Inclusion Criteria- Subjects eligible for enrollment in the study must meet all of the following criteria:
- Patients with lower limb spasticity who are at least 6 months post-stroke and present with equinus deformity (plantar flexion of the ankle) at the start of double-blind phase (Visit 2).
- Patients with MAS ankle score of ≥3 at the start of double-blind phase (Visit 2).
- Male or female between 20 and 80 years of age at the time of informed consent. For males, only those who can practice contraception during the study period are eligible.
- ≥50kg in weight at the start of double-blind phase (Visit 2).
- Inpatient or outpatient; however, the hospitalization status must remain unchanged during the double-blind phase. NOTE: Subjects may be hospitalized for ≤10 days after injection during the treatment period.
- Written informed consent from the subject him/herself. If the subject's signature is not legible, the attendance of a witness is required.
Exclusion Criteria- A subject will not be eligible for inclusion in this study if any of the following criteria apply:
- Bilateral hemiplegia or quadriplegia.
- Presence of fixed contractures of the ankle (absence of range of motion).
- Profound atrophy of the muscles to be injected.
- Previous surgical intervention, phenol block, ethanol block, or Muscle Afferent Block (MAB) for ankle spasticity.
- Casting of the study lower limb within 3 months prior to the start of double-blind phase (Visit 2).
- Current treatment with intrathecal baclofen.
- Use of peripheral muscle relaxants (dantrolene sodium, suxamethonium chloride, pancuronium bromide, vecuronium bromide, rocuronium bromide).
- Concurrent use of antibiotics that interfere with neuromuscular transmission, such as aminoglycoside antibiotics (e.g., streptomycin sulfate, kanamycin sulfate, gentamicin sulfate, neomycin sulphate, spectinomycin hydrochloride), polypeptide antibiotics (e.g., polymixin B sulfate), lincomycin antibiotics (e.g., lincomycin hydrochloride, clindamycin), and enviomycin sulfate.
- Previous or current botulinum toxin therapy of any serotype.
- Diagnosis of systemic neuromuscular disorders (e.g., myasthenia gravis, Lambert-Eaton syndrome, amyotrophic lateral sclerosis).
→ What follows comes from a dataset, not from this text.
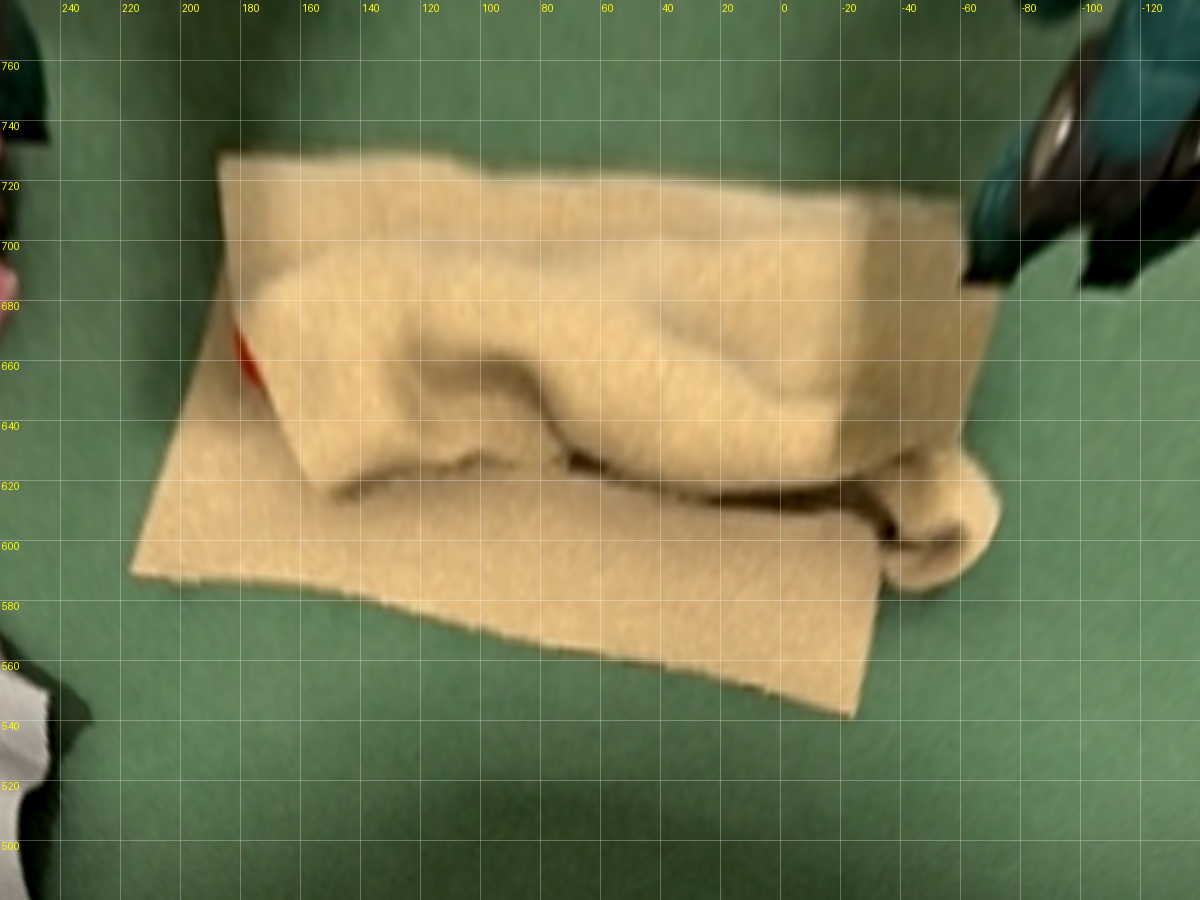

- Females who are pregnant, nursing, may be pregnant, or planning a pregnancy during the study period.
- Known allergy or hypersensitivity to any ingredient of study medication (e.g., human serum albumin).
- Presence of psychiatric disorder or impairment of intellectual function that may interfere with the subject's ability to give informed consent or the conduct of the study.
- Bedridden patients.
- Presence of clinically unstable severe cardiovascular disease.
- Presence of clinically significant severe renal or hepatic disease.
- Infection or dermatological condition at the proposed injection sites.
- Previous or planned participation in another clinical study (including the upper limb spasticity study of GSK1358820) within 6 months prior to the start of double-blind phase (Visit 2).
- Others whom the investigator or sub investigator considers not eligible for the study.
- Clinically significant severe reduction of muscle strength.
- Angle closure glaucoma or its preposition (narrow angle).